Гусарский насморк - Аркадий Макаров 9 стр.


До Сталина, правда, дело не доходило. Стояло послевоенное лихолетье, и за такую подначку над живым вождём мирового пролетариата можно было поплатиться и головой, а в лучшем случае загреметь на урановые рудники в соплях и железе…

Как-то к нам в Бондари нагрянуло высокое начальство из Тамбова, то ли по подведению итогов очередной успешной битвы за урожай, то ли совсем наоборот. Мало ли каких уполномоченных было в то время!

После работы "на износ" гостей привели обедать в районную чайную. Тогда ещё не догадывались ставить отдельные банкетные залы для приёма пищи начальства, чтобы убогий вид общего помещения не портил их слабые желудки.

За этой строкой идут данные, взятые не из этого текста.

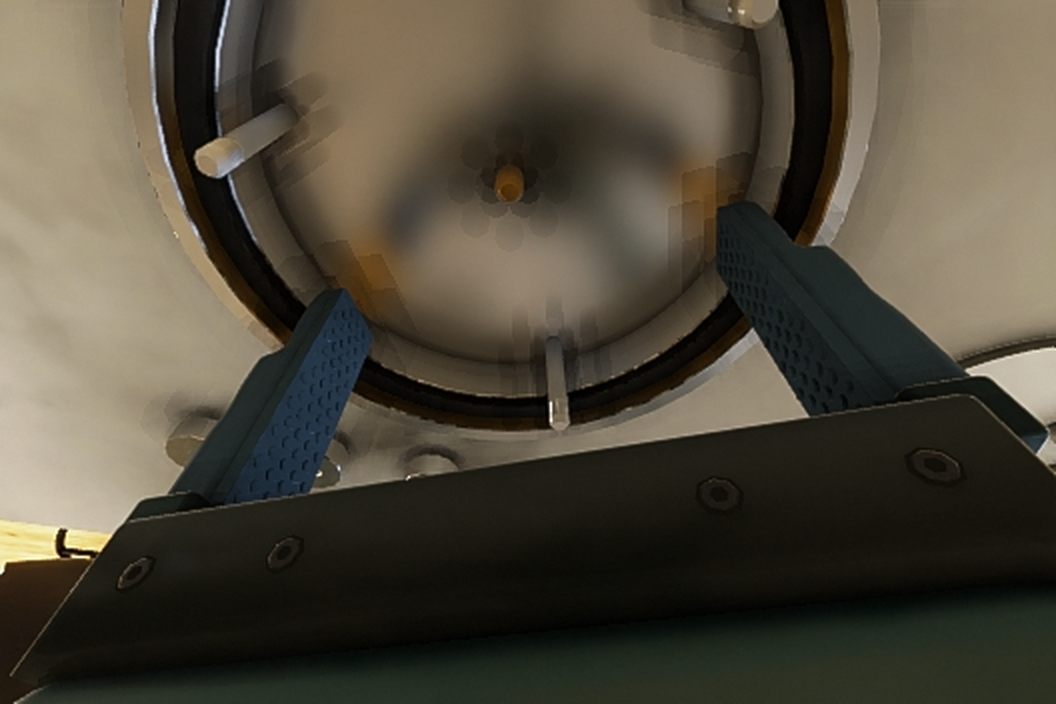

Ну, пришли гости в чайную, оглядели помещение снаружи и внутри. Долго и одобрительно чмокали губами, рассматривая Советский Герб, сделанный местным умельцем Санькой-Художником, пьяницей, но талантливым человеком. Герб был сделан из настоящих пшеничных колосьев, перевитых красным кумачом, охвативших в крепкие объятья голубой школьный глобус. Этот рукотворный Герб стоял на специальной подставке над головой весёлой, вечно поддатой буфетчицы Сони.

За гоготом и шумом, сидя спиной к дверям, очередная партия шофёров и не заметила высокое начальство, увлёкшись Колиным представлением. А в это время Коля как раз показывал Карла Маркса, лохматого и мужественного. Партийные гости, услышав имя своего пророка и застрельщика борьбы классов, антагониста, оглянувшись, увидали сгрудившихся мужиков, и тоже заинтересовались – что там за Карл Маркс? Может, картина, или бюст какой?

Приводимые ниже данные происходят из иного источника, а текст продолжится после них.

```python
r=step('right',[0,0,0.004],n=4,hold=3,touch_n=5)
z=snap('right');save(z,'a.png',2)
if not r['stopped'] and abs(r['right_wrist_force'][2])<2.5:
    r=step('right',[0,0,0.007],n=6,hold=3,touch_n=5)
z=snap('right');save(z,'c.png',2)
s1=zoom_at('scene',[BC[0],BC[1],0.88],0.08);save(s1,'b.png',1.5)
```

Руководящая партийная дама из комиссии с поджатыми строго губами, даже очки надела, чтобы получше разглядеть очередной экспонат коммунистического воспитания. Увидев Карла Маркса, она затопала ногами, истерически завизжала что-то нечленораздельное. Торжественный обед был сорван.

Начальник бондарской милиции, прибывший совсем недавно из очередных тысячников для укрепления порядка и дисциплины, ласково поманил Колю за собой, и Коля, смущённо улыбаясь, завязывая на ходу шнурки на обвислых портках, пошёл за ним.

После этого Колю долго не видели. Но потом он появился снова, уже тихий и опечаленный. Коля как-то нехорошо стал подкашливать в кулак, сплёвывая кровью и боязливо оглядываясь по сторонам. Показывать Карла Маркса и Ленина в своей лысой наготе Коля больше не хотел. Вскоре он тихо умер, так и не раскрыв, о чём же с ним беседовал большой начальник.

Над Колиной могилой плакала только одна старая тётя Маша, припав к сухим кулачкам подбородком.

Вот и всё, что осталось в моей памяти от Коли.

Красный сок смородины

Хорош город Тамбов! Хорош. Лучше не бывает. Дымы фабричные рукавом по небу. Улицы мощёные. Дома со ставнями. Не как у нас в селе, где всё нараспашку – гуляй, ветер…

Иду я себе, посвистывая, на вокзал к автобусу, чтобы снова вернуться в Бондари – скоро в школу.

Хорош город Тамбов, а Бондари лучше: пыль на дорогах помягче, да и люди все свои – здравствуй, дядя Федя! Здравствуй, дядя Ваня! Здравствуй, тётя Клаша!..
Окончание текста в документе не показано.